Big ideas, solid foundations
To get her new business, ImpactVest, launch-ready, Aisha Williams enrolled in the online MSc in Innovation and Entrepreneurship at HEC Paris Executive Education, run in partnership with Coursera. For a first-time entrepreneur with big ambitions (ImpactVest uses the latest tech to provide insight into real-world sustainability impacts for investors), Aisha says that the course was instrumental in helping her to build rock-solid business foundations, and also accelerated her launch timetable. Here, she shares her thoughts on life as a new entrepreneur.
What did you do before you launched ImpactVest?
I'm originally from Chicago, and my early career was with the Foreign Service – I was posted throughout South America and Africa and the Middle East for eight years. After that, I went to China for a-year-and-a-half, and then moved to Europe, where I became certified in sustainable investment in Zurich. I am an advisor alumna of the University of Zurich Center for Sustainable Finance and Private Wealth, and ran a boutique impact advisory firm before launching ImpactVest – in fact, I continue to run my practice to be a hands-on practitioner in impact investment. I am also the guest faculty for the GARP climate finance certificate.
What kind of work did you do with the Foreign Service?
It was on-the-ground work in places like the favelas of Brazil, so lots of outreach educational programs helping children in all kinds of precarious situations and also helping women to return to work. A lot of my humanitarian interest comes from there, because I was also involved with public-private sector deals, and I saw first-hand the power of private equity. When I finished my service term, I became interested in the private equity side of sustainability and then at the Centre of Sustainable Finance in Switzerland I learned about the current focus on measurable outcomes of an investment.
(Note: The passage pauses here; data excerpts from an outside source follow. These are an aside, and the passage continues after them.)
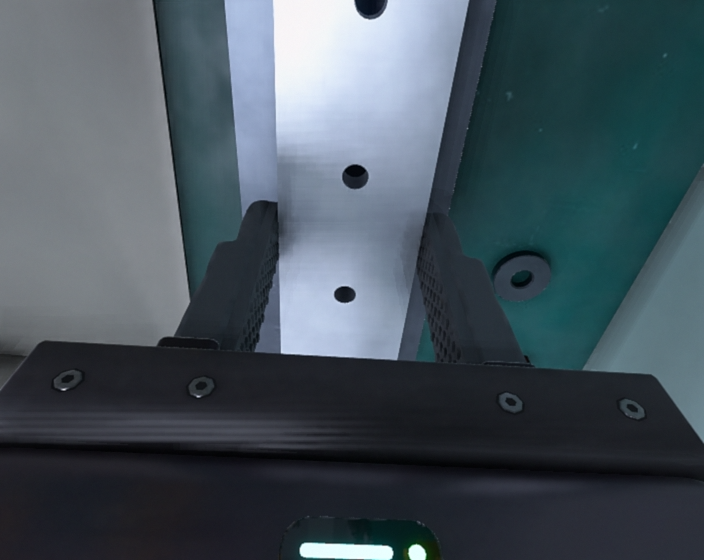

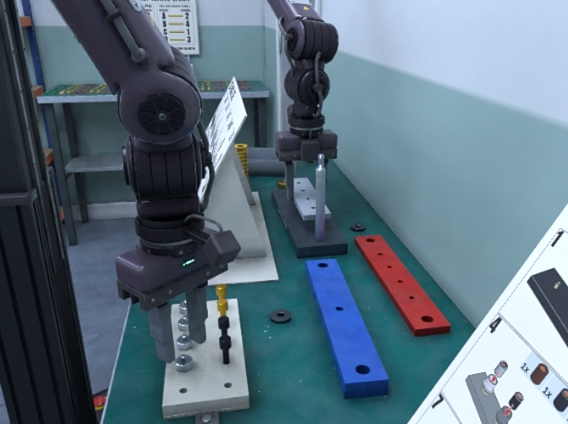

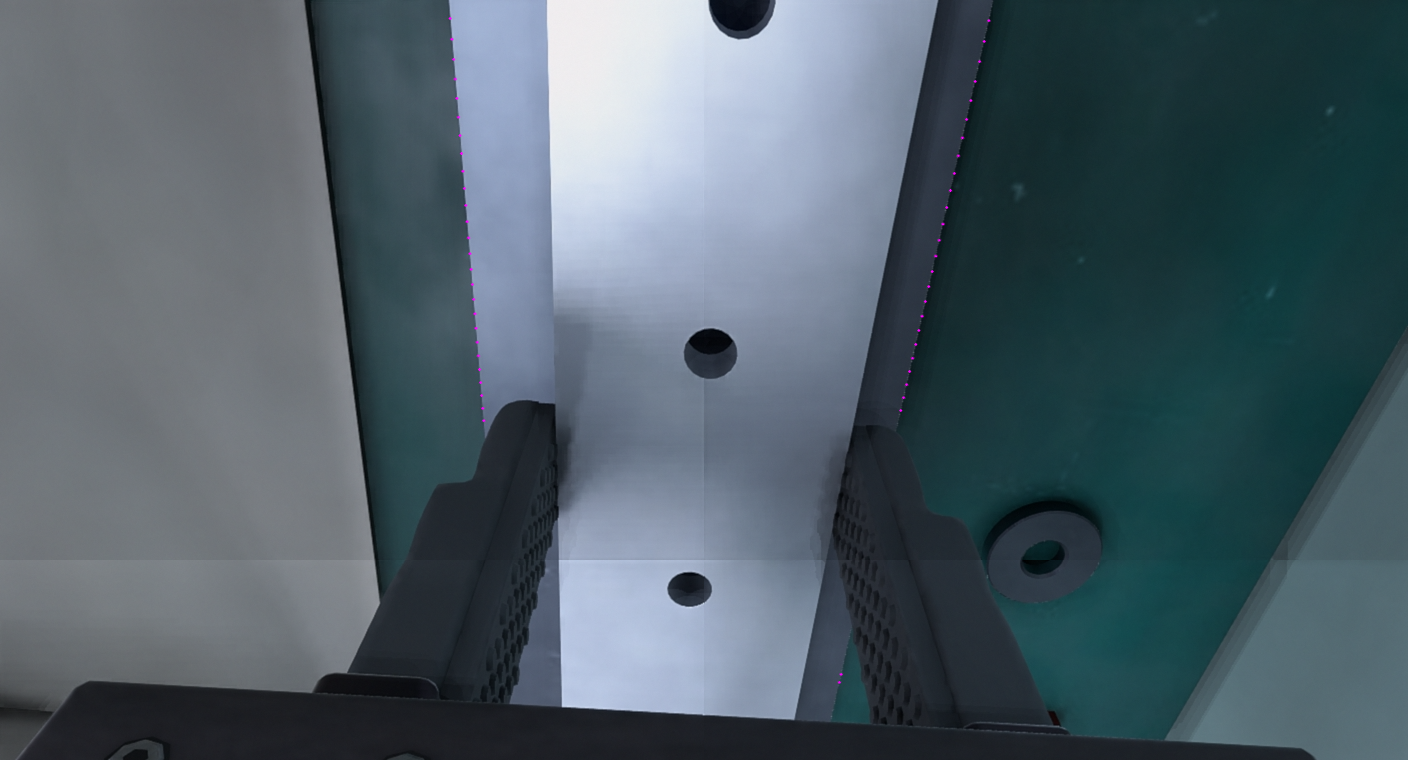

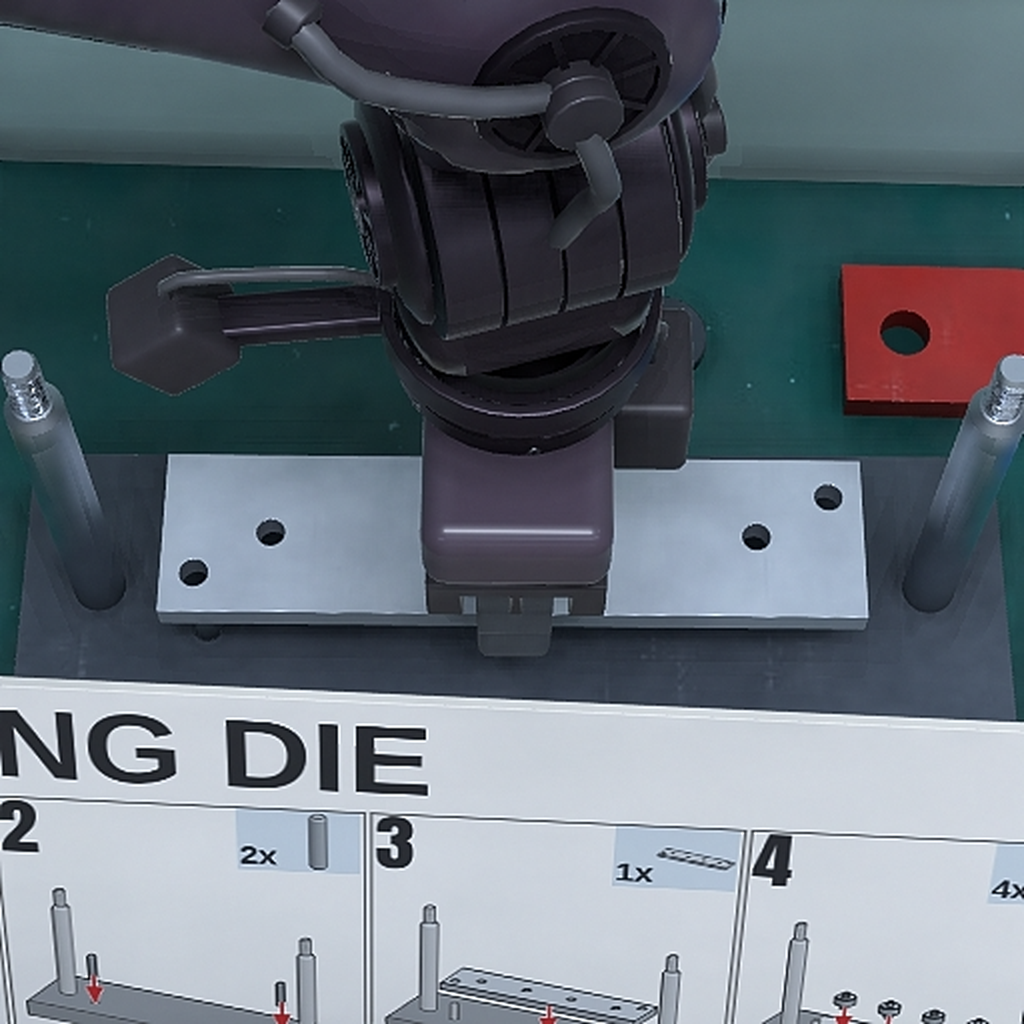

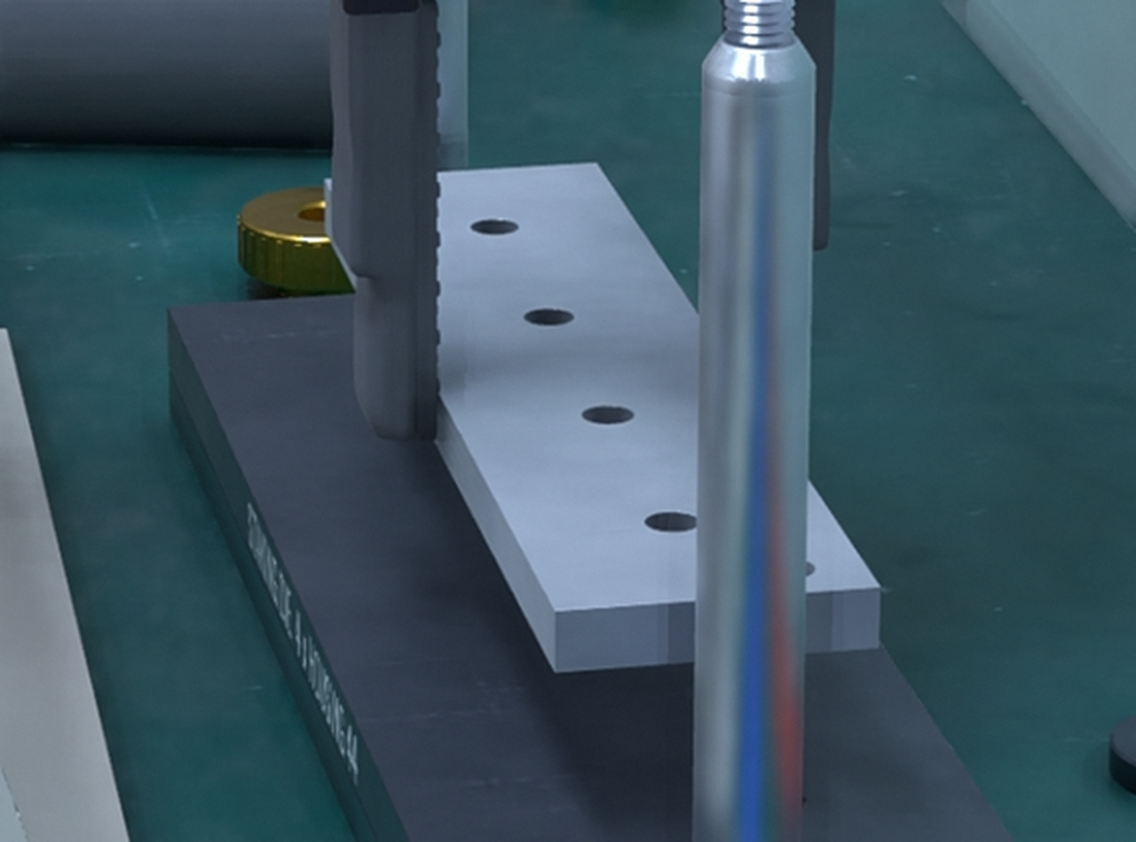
It was through my sustainable wealth manager training at the University of Zurich Center for Sustainable Finance and Private Wealth that I solidified the sustainable impact methodology that would later form the theoretical framework for ImpactVest. This framework focuses on the real outcomes of an investment and stakeholder engagement – because every investment has an impact.
It sounds like ImpactVest was a logical next step for you?
Yes, I wanted to create a company that addresses all of the challenges that are currently impeding the progress of impact investing. So, we seek to find ways to optimize capital, to make it more efficient and to integrate sustainability into the financial system. I actually built the company as a holding company, like Berkshire Hathaway, and all of the different initiatives within that are subsidiaries that I can easily exit and then go on to the next challenge in impact investing. It's a fascinating industry with many challenges, and my company was created to be at the intersection of sustainability, impact, blockchain, AI and DeFi – because I'm a big fan of decentralized finance.
Why did you enroll on the MSc in Innovation and Entrepreneurship?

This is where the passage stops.